2. 株価急落の真因は「金利の上昇」にある
では、フジクラの株価を半値にまで押し下げた本当の理由は何だったのでしょうか。泉田氏は、企業側の問題というよりも「タイミングが悪かった」と前置きした上で、最大の要因として「金利の上昇」を挙げます。
一般的に「金利が上がると株価は下がる」というセオリーは広く知られていますが、なぜフジクラのような銘柄が特に強いダメージを受けたのでしょうか。
それを理解するためには、株価がどのように計算されているかという「現在価値」の基礎理論を知る必要があります。
泉田氏は、現在価値の仕組みを初心者にもわかりやすく次のように解説します。
「1年後の100円と今の100円は価値が違う。1年後の100円って今の価値に直すといくらかっていうと、100円を5%の1.05で割り戻さないといけないのよ」
例えば、金利が5%の世界を想像してみてください。今手元にある100円を銀行に預ければ、1年後には105円になります。逆に言えば、「1年後に手に入る100円」は、現在の価値に換算すると100円未満(100円 ÷ 1.05 = 約95.2円)になってしまうということです。
さらに2年後の100円であれば、複利の計算が働くため「100円 ÷ (1.05の2乗)」となり、現在価値はさらに目減りします。

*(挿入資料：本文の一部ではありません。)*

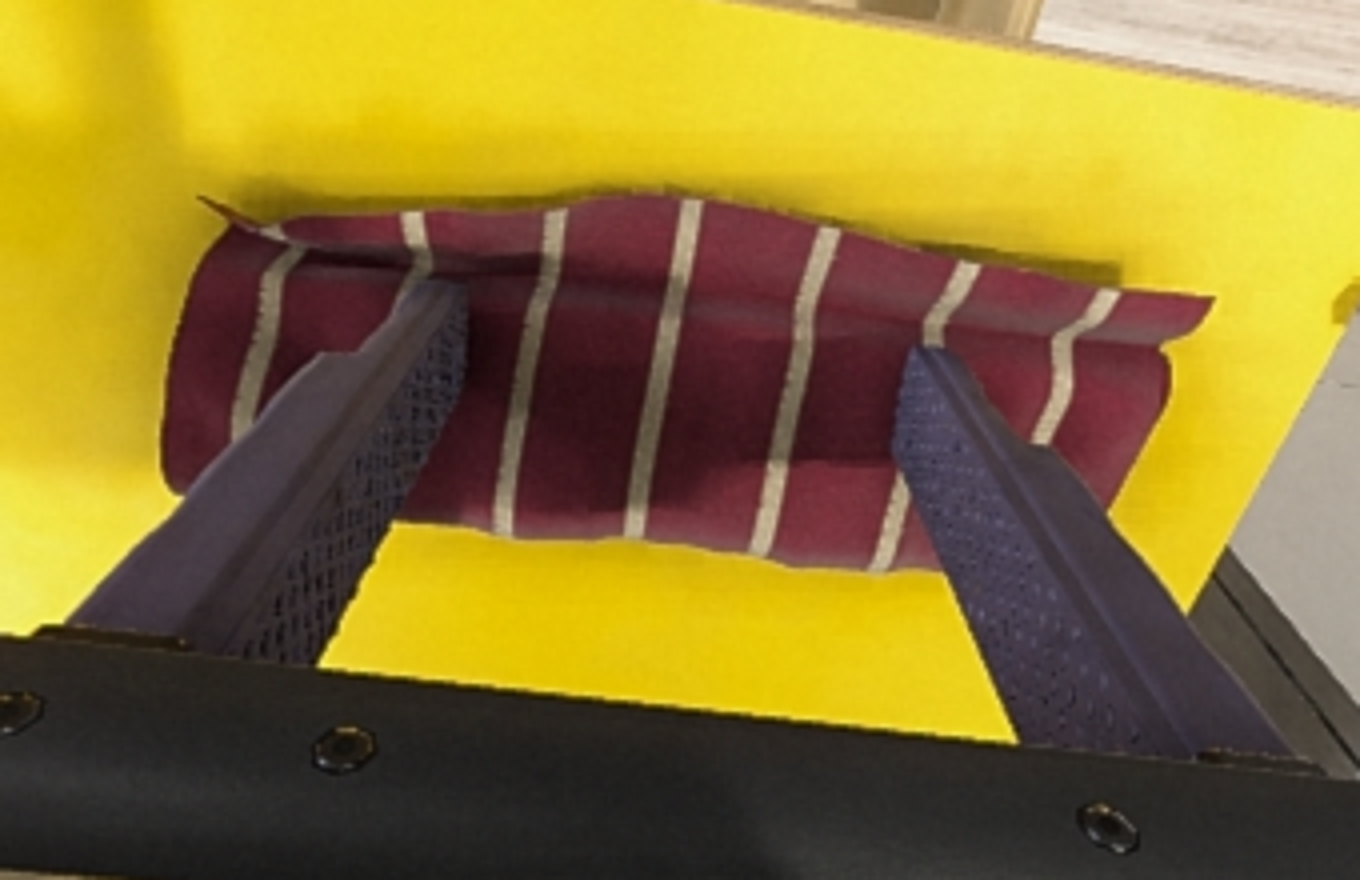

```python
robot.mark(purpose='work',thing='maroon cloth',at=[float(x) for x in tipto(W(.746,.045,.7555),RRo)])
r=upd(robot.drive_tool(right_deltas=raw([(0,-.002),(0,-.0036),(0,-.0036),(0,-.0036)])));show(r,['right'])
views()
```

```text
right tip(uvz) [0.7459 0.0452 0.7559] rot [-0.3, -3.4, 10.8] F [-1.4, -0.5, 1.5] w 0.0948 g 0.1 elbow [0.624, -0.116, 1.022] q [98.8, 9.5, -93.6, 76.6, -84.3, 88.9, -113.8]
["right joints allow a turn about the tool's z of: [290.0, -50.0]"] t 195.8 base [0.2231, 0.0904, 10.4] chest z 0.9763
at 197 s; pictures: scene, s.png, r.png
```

株価というものは、企業が将来の長い年月にわたって生み出すであろう利益を、すべて現在の価値に割り引いて(割り戻して)合計したものです。フジクラのようにAIやデータセンター向けのビジネスが急拡大しており、将来の大きな利益成長が期待されている企業(グロース株)は、株価の大部分が「遠い未来の利益」で構成されています。
「将来に生み出す利益が株価に織り込まれている比率が大きいので、金利が上がることによって株価に対しての影響が大きいってことになっちゃう」
つまり、金利が上がると、将来の利益を現在価値に割り引く際の「分母」が大きくなるため、遠い未来の利益ほどその価値が大きく削られてしまうのです。
これが、PERが高い(=将来の成長を長く織り込んでいる)銘柄ほど、金利上昇に弱いというメカニズムです。昨今、半導体やAI関連銘柄が市場で大きく売られる局面があったのも、本質的にはこの金利上昇によるバリュエーションの調整が原因だと泉田氏は説明します。